本人も分かっていないんじゃあ、どうしようもないな。


苦笑しながらローラン教師が次の生徒を指す。

今度は確かに術の発現が楽そうだった・・・かもしれない。

一応、皆が学院の練習場で出来る術をやっているからなぁ。

できない術がここだったら可能になるというのなら違いが明らかだが、この程度だったら本人にしか分からないのかもしれない。


「ウィル、やってみろ」

俺の番か。

周りに漂って俺のことを興味深げに見ていた風精に『よろしくね』と心の中でお願いしながら術の発現の言葉を唱える。

「ムベ」


ぶわっ!


箱が勢いよく宙へ飛びあがった。

「うわ!」


あっけにとられて、口を開けたまま落ちてくる箱を見つめてしまう。


「すいません、ちょっと頑張り過ぎました・・・」

頭をかきながらクラスの皆に苦笑してみせた。


シャルロのバカ野郎~~!

ここまで精霊の加護が周りの精霊からの好意に差が出るなんて、教えといてくれってんだ!

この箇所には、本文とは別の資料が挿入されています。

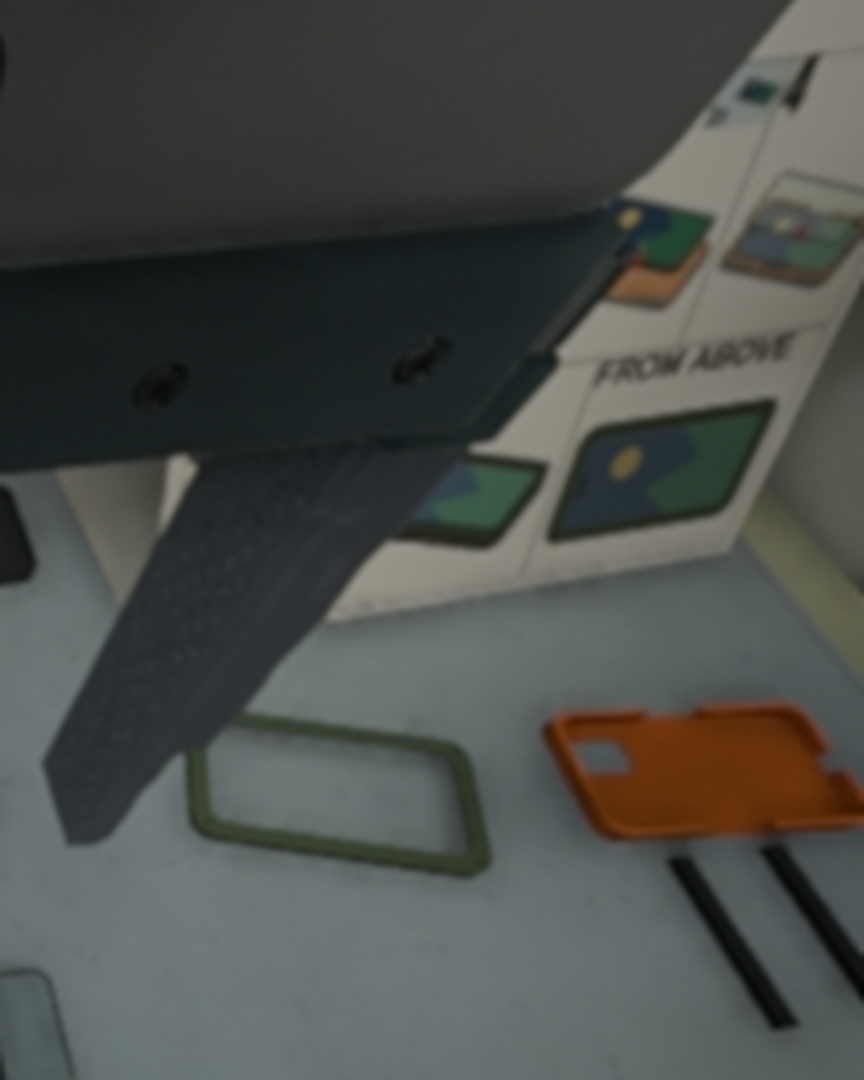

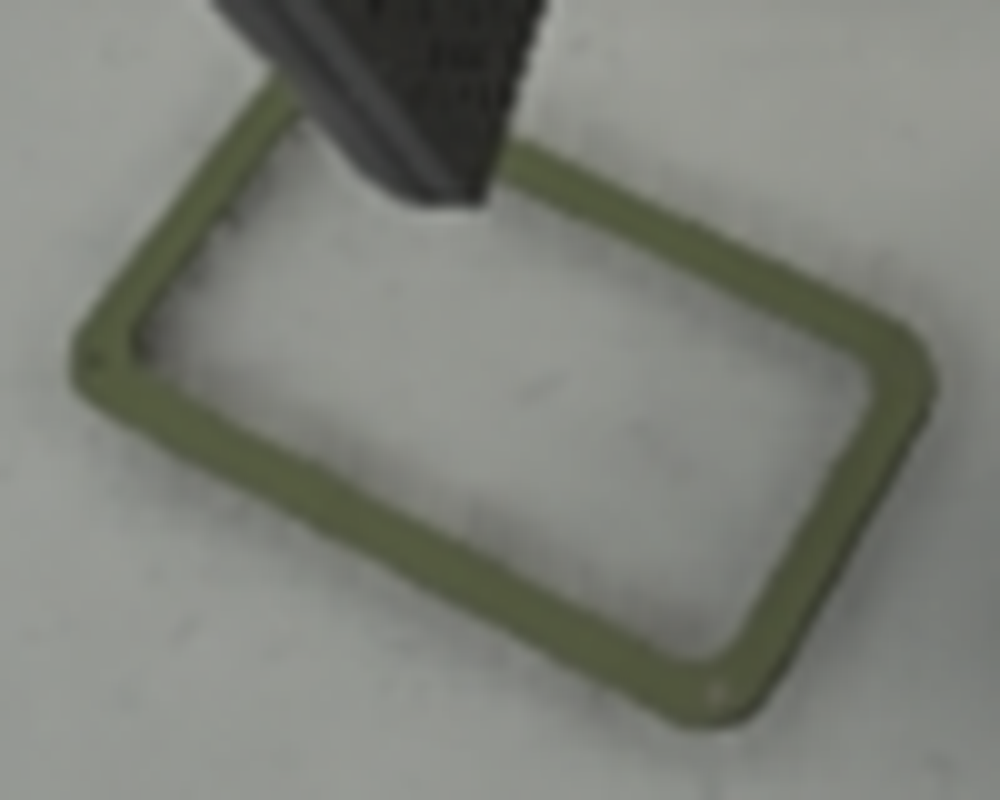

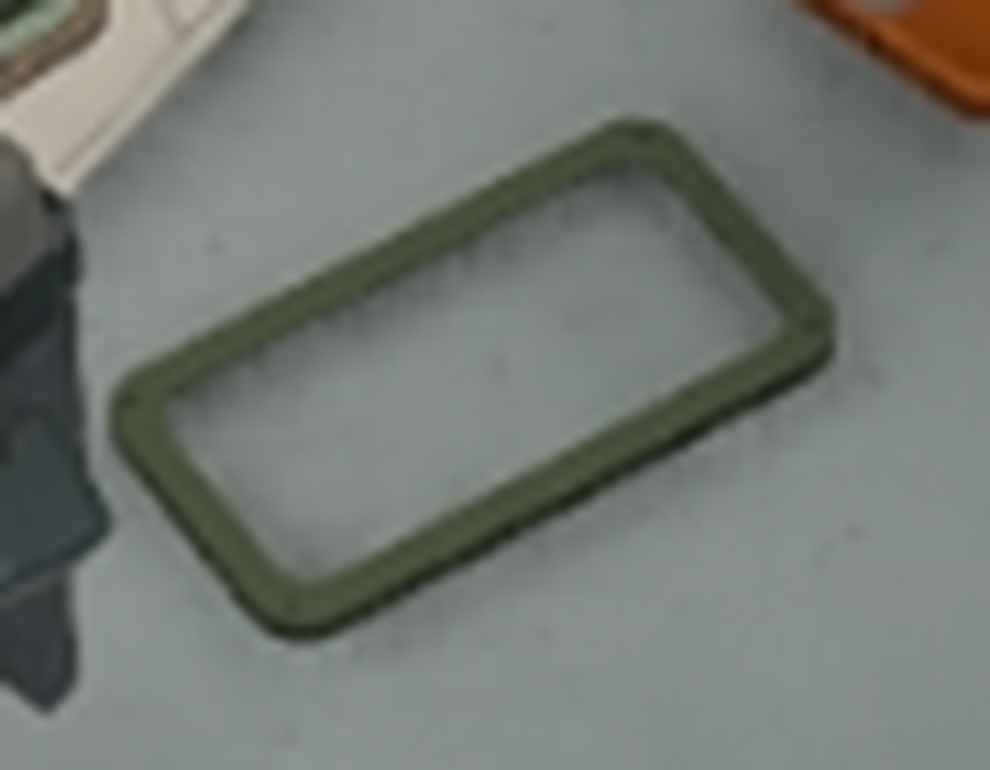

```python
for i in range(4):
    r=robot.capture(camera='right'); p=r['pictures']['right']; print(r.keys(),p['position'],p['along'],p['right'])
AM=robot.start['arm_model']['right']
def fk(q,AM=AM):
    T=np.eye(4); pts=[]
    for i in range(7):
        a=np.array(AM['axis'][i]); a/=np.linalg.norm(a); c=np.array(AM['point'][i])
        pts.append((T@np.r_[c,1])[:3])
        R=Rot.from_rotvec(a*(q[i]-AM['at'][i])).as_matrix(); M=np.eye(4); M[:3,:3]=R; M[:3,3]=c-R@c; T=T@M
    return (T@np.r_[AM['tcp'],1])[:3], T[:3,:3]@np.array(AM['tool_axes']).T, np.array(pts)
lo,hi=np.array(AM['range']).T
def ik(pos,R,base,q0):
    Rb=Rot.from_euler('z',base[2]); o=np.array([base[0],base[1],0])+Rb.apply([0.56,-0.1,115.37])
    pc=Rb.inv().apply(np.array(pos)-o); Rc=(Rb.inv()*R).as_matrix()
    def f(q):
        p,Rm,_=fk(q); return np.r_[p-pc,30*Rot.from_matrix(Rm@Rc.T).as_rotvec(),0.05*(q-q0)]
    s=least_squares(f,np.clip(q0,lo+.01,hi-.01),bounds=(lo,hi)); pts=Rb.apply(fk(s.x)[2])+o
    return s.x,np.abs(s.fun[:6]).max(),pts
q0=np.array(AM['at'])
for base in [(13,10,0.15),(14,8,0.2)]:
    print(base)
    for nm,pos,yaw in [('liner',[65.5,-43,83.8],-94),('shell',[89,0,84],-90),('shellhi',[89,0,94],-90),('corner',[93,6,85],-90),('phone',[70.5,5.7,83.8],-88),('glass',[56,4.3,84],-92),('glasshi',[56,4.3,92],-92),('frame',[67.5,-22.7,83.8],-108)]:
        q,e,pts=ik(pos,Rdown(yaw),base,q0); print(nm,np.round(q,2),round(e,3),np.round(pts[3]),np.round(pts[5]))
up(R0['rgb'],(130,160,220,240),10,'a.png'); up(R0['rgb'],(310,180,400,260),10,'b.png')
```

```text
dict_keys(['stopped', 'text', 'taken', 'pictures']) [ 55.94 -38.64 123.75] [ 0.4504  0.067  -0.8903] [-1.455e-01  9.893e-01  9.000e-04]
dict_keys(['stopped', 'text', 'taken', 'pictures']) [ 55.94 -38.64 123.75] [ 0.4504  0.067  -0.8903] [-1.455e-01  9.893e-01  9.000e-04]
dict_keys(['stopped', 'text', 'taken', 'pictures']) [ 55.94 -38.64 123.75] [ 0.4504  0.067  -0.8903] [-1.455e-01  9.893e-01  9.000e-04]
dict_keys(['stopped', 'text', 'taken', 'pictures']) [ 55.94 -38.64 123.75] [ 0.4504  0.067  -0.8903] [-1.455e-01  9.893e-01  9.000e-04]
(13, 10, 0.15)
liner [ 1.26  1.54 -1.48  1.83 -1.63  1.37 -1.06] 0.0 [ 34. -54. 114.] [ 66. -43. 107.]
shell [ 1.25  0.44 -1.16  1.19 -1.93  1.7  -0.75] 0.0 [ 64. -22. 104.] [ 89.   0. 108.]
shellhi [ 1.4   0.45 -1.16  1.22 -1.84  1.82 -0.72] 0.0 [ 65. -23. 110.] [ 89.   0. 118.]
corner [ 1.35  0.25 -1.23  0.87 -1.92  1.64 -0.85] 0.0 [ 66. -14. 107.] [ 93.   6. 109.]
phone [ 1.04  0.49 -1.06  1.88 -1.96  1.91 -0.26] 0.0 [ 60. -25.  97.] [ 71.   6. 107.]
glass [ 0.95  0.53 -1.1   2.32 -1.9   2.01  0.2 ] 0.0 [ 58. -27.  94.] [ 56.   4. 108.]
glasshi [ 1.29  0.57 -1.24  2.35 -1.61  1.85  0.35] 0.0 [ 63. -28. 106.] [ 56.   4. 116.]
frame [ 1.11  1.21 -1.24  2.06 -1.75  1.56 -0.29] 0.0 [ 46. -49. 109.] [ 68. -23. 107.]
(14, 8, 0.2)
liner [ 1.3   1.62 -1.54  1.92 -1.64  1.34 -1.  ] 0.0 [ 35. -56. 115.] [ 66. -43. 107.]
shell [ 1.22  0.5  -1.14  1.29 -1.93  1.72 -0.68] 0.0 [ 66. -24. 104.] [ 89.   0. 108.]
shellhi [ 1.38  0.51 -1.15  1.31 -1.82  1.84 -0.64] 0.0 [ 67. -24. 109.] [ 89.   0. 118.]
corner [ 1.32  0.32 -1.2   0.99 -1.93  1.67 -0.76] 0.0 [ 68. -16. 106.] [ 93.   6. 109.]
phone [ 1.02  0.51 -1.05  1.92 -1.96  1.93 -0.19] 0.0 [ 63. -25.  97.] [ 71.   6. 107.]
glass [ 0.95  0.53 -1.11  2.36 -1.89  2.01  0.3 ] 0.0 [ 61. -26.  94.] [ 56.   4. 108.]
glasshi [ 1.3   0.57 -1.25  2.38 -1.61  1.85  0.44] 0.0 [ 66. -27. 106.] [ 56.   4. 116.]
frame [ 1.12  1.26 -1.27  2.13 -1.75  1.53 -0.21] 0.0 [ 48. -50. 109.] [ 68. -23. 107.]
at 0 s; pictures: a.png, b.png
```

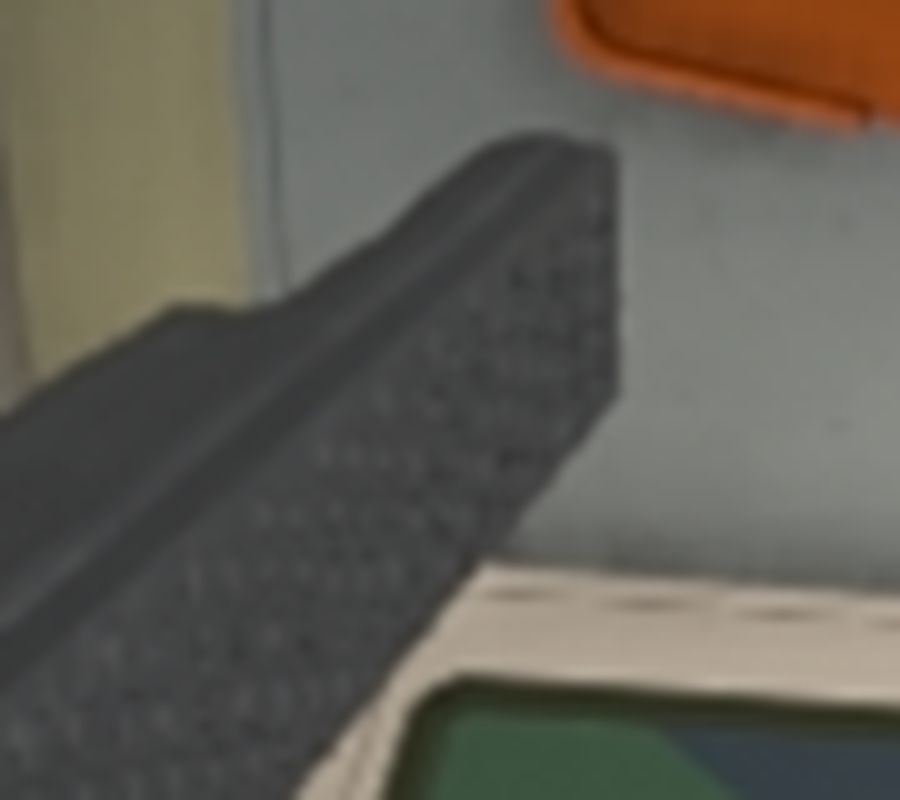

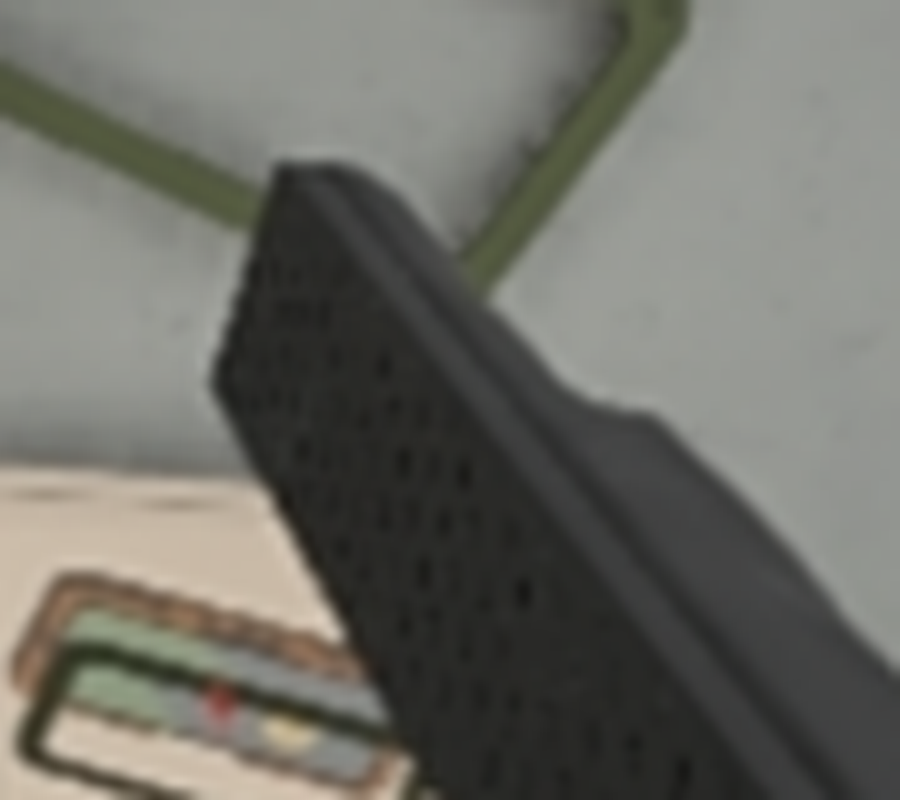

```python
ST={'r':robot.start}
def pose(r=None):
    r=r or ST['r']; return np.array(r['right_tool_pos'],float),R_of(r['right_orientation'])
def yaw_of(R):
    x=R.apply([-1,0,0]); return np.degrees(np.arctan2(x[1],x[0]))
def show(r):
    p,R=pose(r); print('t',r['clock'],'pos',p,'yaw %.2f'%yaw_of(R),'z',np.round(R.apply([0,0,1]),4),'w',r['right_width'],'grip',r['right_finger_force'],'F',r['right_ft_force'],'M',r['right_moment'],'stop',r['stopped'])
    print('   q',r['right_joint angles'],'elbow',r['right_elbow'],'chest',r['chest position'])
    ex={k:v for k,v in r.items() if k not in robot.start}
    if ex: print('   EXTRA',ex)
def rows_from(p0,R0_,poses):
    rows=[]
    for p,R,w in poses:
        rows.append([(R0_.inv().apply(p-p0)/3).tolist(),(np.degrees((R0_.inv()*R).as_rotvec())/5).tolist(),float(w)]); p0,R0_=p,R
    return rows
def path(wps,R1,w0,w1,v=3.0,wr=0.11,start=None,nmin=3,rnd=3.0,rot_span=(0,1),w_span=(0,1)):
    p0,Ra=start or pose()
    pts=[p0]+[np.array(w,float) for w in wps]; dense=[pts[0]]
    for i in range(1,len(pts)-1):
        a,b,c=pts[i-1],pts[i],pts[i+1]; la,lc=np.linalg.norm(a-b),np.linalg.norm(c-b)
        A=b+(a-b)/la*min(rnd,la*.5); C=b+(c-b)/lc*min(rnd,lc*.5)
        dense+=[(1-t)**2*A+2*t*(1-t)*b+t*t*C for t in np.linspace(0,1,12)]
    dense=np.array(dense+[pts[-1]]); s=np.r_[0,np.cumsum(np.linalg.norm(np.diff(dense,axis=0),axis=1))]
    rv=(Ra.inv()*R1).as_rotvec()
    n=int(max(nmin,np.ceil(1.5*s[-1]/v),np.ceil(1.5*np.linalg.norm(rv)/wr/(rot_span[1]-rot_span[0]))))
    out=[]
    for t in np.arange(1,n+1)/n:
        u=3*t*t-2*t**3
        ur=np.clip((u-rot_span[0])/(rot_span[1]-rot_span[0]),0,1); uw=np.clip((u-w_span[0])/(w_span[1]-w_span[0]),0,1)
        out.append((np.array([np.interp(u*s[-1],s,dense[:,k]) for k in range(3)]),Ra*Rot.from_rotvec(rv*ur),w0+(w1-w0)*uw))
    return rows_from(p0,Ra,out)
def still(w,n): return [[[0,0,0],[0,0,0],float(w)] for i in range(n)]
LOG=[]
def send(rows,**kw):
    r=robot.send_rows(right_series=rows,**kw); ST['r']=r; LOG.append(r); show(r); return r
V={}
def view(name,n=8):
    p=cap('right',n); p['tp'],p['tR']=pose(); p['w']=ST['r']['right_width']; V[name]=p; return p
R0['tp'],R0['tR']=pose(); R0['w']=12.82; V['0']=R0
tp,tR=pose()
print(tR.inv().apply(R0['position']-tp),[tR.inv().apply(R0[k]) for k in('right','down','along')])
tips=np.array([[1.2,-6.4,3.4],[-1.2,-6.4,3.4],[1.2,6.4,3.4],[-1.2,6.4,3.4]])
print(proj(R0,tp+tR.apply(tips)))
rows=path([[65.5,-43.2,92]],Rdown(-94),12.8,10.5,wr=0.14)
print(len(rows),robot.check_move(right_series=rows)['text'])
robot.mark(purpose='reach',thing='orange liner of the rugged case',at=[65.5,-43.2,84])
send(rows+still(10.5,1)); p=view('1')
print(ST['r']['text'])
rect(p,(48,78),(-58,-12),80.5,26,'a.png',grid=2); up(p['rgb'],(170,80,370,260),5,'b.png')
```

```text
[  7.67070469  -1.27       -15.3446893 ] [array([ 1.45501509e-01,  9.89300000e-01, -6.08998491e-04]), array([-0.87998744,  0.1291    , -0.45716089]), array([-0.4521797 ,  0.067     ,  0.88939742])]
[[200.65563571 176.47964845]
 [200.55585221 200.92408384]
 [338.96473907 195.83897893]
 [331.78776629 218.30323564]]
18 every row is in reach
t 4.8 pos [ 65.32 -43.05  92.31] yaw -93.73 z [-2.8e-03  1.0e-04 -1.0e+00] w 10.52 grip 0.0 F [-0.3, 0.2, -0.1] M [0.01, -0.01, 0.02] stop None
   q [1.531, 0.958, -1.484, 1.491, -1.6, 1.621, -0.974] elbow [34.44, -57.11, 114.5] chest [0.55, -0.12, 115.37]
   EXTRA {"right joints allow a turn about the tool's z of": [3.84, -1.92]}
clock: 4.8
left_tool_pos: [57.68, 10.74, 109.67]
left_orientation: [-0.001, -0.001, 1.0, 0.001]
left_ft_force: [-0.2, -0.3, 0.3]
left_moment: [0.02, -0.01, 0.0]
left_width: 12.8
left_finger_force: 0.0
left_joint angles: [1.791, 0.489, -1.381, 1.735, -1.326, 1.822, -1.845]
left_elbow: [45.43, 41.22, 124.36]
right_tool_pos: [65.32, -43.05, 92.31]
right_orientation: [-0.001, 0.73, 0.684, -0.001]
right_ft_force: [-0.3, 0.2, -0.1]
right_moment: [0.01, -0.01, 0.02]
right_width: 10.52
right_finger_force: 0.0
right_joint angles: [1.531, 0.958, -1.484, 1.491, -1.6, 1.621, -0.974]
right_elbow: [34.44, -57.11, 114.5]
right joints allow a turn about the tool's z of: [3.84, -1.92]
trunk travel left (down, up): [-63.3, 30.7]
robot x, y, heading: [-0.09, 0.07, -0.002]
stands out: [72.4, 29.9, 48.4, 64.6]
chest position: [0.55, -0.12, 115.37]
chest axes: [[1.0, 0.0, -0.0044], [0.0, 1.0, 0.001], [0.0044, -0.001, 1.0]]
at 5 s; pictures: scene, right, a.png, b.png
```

精霊からの好意が直接術の威力にここまで影響があるとなったら、精霊の加護と言うのはかなり国にとっても実用的な意味合いがありそうだ。


下手にそんなものを貰ったと言うのを知られたら、都合いいように利用されかねない。

精霊の加護と言うのがどのくらい有用で、どのくらい稀なのか分かるまで秘密にしておきたかったのだが・・・。


「ちょっとこちらへ来てくれ」

傍に来るよう指示するローラン教師を見る限り、難しいかも。